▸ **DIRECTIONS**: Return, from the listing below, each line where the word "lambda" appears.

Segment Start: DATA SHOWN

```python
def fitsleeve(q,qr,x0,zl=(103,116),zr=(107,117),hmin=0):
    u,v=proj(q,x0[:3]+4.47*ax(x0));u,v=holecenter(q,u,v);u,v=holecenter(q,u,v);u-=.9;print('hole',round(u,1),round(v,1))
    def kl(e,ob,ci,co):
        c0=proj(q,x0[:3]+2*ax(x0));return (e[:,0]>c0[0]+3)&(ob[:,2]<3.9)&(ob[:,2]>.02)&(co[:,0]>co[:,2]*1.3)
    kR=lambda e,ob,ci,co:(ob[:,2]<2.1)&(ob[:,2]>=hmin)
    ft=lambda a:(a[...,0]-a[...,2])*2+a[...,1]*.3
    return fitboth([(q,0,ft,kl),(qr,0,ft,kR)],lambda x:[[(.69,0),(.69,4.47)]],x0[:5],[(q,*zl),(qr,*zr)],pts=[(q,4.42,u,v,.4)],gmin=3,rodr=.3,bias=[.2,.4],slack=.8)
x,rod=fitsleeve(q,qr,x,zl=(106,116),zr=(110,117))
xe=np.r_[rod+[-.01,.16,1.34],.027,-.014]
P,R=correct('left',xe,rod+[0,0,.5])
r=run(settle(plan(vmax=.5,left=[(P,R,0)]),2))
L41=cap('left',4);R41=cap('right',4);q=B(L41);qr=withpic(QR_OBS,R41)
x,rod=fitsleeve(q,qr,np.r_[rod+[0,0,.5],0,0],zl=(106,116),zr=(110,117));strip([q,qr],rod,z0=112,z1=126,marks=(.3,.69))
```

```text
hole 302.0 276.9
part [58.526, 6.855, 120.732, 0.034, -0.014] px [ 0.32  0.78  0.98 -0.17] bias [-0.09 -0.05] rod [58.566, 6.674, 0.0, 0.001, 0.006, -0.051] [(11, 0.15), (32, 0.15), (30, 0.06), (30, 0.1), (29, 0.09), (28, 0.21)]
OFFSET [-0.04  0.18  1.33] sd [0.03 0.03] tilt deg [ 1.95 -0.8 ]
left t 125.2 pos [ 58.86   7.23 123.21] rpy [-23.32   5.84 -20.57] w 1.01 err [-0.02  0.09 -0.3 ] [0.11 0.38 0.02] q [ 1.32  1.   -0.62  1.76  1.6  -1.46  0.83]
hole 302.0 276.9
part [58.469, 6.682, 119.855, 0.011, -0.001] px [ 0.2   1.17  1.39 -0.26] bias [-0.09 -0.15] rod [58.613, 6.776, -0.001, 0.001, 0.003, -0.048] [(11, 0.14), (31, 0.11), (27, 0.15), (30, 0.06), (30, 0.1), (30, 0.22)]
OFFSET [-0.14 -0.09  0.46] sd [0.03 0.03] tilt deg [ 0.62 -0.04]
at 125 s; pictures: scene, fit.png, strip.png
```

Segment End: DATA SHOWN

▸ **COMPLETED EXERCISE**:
    kR=lambda e,ob,ci,co:(ob[:,2]<2.1)&(ob[:,2]>=hmin)
    ft=lambda a:(a[...,0]-a[...,2])*2+a[...,1]*.3
    return fitboth([(q,0,ft,kl),(qr,0,ft,kR)],lambda x:[[(.69,0),(.69,4.47)]],x0[:5],[(q,*zl),(qr,*zr)],pts=[(q,4.42,u,v,.4)],gmin=3,rodr=.3,bias=[.2,.4],slack=.8)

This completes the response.